Application of Metagenomic Sequencing in Intestinal Microflora Research

The continuous progress of sequencing technology is an important driving force for the development of life sciences, and the rise of the field of microbiomes is even more dependent on the widespread application of metagenomic next-generation sequencing technology.

Analysis of structural variation and function of intestinal microflora by Long-read metagenomic sequencing

The role of intestinal microbiomes in human health and diseases has received increasing attention and has become a hot topic in the field of life science research in the past decade. A recent study characterizes fine-scale genetic variations of structural variations (SVs) in hundreds of gut microbiomes from healthy humans by harnessing the advantage of long-read sequencing provided by Oxford Nanopore Technology (ONT). This study finds that SV is highly diverse among individuals and stable within individuals, representing gut microbiome fingerprints that form functional strain level differences within species, complicating associations with metabolites and host phenotypes such as blood glucose. These results benefit from ONT long reads, which enormously improve the quality of metagenomic combinations and can reliably detect a large number of extended structural variation types. This study demonstrated that incorporating ONT reads into metagenomic analyses expands the detection scope of genetic variations, and enables profiling strain-level variations in gut microbiome, and their intricate correlations with metabolome.

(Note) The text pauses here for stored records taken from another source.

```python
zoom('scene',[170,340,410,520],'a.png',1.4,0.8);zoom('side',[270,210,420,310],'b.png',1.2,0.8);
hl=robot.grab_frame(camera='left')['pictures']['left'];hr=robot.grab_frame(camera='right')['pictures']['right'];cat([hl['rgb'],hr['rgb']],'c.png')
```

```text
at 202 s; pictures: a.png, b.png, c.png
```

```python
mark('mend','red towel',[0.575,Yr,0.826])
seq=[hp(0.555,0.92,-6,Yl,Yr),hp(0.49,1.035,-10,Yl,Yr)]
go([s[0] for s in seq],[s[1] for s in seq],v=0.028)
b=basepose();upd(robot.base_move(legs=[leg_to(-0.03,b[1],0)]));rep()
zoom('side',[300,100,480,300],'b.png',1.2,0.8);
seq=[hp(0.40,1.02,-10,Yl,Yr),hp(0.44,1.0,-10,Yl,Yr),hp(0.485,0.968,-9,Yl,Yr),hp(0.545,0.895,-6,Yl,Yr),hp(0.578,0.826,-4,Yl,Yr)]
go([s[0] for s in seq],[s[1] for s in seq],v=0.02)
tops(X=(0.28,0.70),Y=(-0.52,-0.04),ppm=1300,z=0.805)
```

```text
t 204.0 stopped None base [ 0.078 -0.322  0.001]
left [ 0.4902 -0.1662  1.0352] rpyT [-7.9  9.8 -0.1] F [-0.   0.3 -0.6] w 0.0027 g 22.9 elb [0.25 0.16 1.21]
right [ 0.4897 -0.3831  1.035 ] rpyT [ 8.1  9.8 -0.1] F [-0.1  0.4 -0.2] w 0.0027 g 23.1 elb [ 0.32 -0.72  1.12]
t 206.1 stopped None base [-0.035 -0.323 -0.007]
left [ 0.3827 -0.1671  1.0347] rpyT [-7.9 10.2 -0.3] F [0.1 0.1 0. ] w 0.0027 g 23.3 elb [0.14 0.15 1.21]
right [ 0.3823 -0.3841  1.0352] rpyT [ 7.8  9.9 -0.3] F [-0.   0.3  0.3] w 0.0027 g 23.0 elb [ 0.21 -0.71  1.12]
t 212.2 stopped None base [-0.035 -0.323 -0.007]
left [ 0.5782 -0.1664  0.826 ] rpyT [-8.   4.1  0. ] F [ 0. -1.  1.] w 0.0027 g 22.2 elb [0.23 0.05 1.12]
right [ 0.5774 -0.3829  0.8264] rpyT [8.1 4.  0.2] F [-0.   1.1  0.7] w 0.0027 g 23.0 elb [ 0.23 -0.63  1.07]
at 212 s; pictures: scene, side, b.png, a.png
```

Figure1. ONT reads improved metagenomic assembly, empowered structural variations (SVs) detection and validations.

Long-read sequencing assist in the construction and research of intestinal metagenomes

Intestinal flora plays an important role in horse health, disease, athletic performance, and behavior. Therefore, it is important to have a detailed understanding of the composition and function of horse intestinal flora in order to potentially improve the use of horses in human activities. Researchers employed Illumina sequencing on 110 caecum and 132 rectal (fecal) samples from 242 horses, which were maintained under different dietary conditions, and involved different ages (1-11 years old), different genders (female, male), and different breeds and ultimately obtained 2.264 Tb clean data. From long-read data, the author assembled 4142 microbial metagenome-assembled genomes (MAG), 4015 (96.93%) of which appear to correspond to new species and 13 circular whole-chromosome bacterial genomes representing novel species. Metagenomics sequencing technology can identify a large number of previously unknown bacterial species in intestinal microorganisms and has been used to characterize the functions of these microorganisms at the genomic level. The author further analyzed the similarity between the predicted CAZymes and the current CAZy database, and found that 187429 of the predicted proteins were new CAZy. It was also found that the identification of new CAZy and potential cellulose-degrading bacteria contributed to a better understanding of carbohydrate metabolism in the horse gut, and provided a rich source of new enzymes and microorganisms for the fermentation biotechnology industry. Additionally, this study also revealed the resistance characteristics and microorganisms related to athletic performance in horses. This study provides a detailed catalog of horse gut MAGs and answers important questions about the relationship between horse gut microbiome and horse performance.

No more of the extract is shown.